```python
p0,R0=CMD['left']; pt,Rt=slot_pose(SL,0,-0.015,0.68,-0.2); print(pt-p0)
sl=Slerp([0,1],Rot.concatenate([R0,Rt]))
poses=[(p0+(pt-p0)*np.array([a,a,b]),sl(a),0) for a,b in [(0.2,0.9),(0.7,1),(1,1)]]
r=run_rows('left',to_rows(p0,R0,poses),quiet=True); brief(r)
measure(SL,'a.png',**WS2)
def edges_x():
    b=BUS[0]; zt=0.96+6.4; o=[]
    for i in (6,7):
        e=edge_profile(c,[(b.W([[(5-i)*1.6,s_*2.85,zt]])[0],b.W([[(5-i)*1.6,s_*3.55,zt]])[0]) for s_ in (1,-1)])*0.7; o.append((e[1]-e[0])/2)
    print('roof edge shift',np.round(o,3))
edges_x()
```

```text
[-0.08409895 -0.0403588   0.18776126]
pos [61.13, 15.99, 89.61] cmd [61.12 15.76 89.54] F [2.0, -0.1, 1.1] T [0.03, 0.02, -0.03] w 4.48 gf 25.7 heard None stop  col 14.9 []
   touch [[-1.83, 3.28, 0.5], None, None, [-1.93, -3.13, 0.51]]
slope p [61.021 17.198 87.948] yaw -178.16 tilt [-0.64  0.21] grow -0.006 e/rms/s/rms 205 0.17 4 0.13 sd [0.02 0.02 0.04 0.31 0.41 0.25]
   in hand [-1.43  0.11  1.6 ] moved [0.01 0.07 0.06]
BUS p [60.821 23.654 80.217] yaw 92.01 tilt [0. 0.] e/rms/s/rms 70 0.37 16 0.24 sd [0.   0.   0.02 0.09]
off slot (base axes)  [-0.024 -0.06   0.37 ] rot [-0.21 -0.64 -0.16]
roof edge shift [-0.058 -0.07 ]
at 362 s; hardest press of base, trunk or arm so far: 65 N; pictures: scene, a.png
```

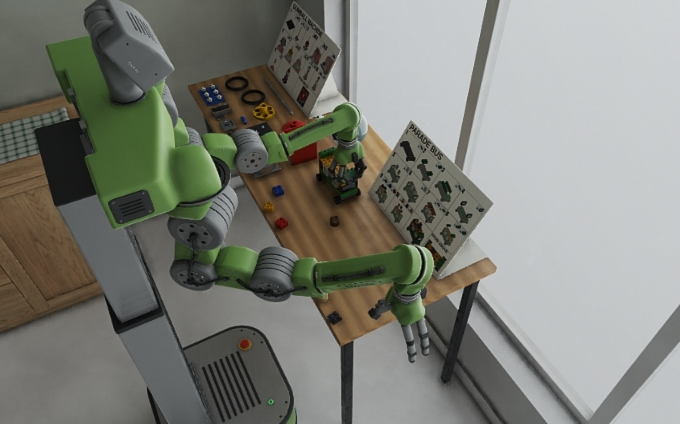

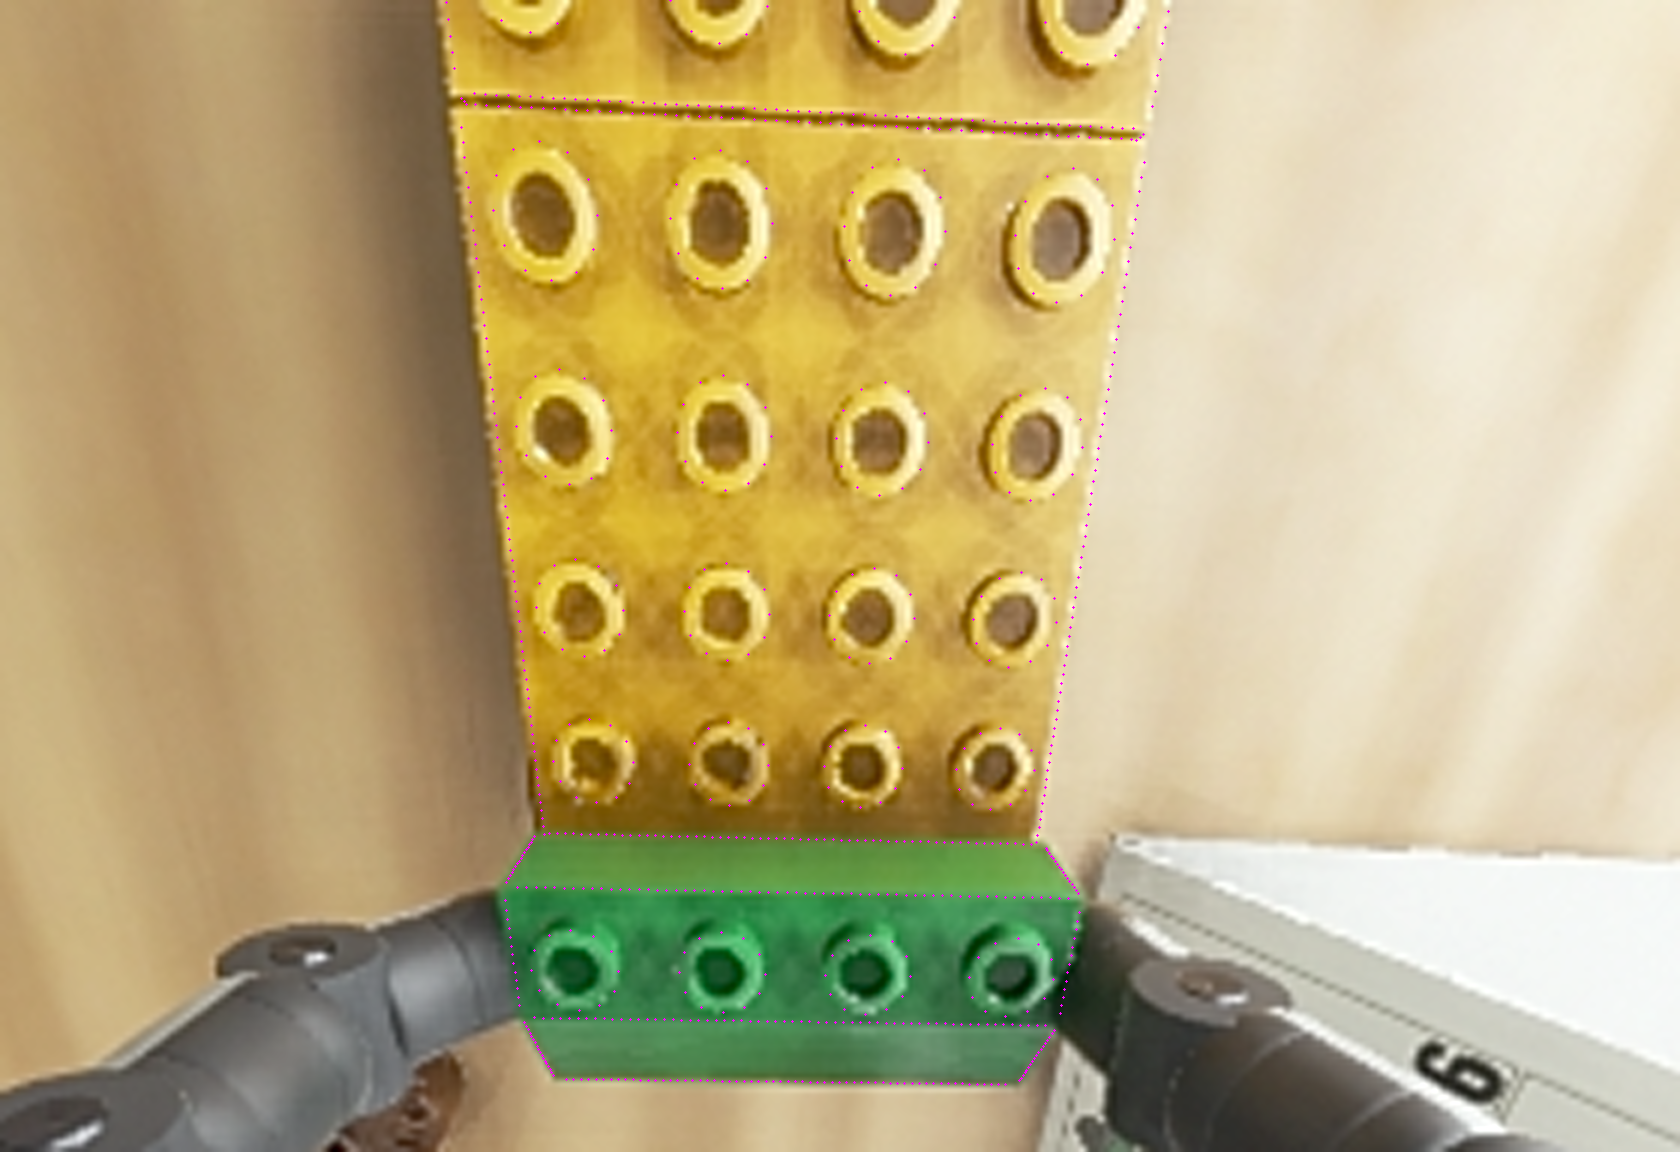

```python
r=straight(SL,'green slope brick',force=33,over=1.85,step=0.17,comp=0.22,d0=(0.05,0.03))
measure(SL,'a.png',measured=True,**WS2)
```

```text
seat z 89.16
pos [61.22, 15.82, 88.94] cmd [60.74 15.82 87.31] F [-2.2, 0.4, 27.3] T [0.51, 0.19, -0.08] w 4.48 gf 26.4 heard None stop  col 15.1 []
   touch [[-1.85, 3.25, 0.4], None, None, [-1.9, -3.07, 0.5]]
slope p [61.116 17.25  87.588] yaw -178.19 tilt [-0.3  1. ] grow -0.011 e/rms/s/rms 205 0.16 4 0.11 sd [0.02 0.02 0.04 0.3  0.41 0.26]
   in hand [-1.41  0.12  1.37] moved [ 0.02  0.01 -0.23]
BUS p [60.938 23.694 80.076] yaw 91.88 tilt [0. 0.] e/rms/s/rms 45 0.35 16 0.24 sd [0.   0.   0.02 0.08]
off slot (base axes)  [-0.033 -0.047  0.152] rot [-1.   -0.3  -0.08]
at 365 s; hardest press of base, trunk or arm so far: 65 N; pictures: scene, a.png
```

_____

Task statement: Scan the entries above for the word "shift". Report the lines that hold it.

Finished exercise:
    print('roof edge shift',np.round(o,3))
roof edge shift [-0.058 -0.07 ]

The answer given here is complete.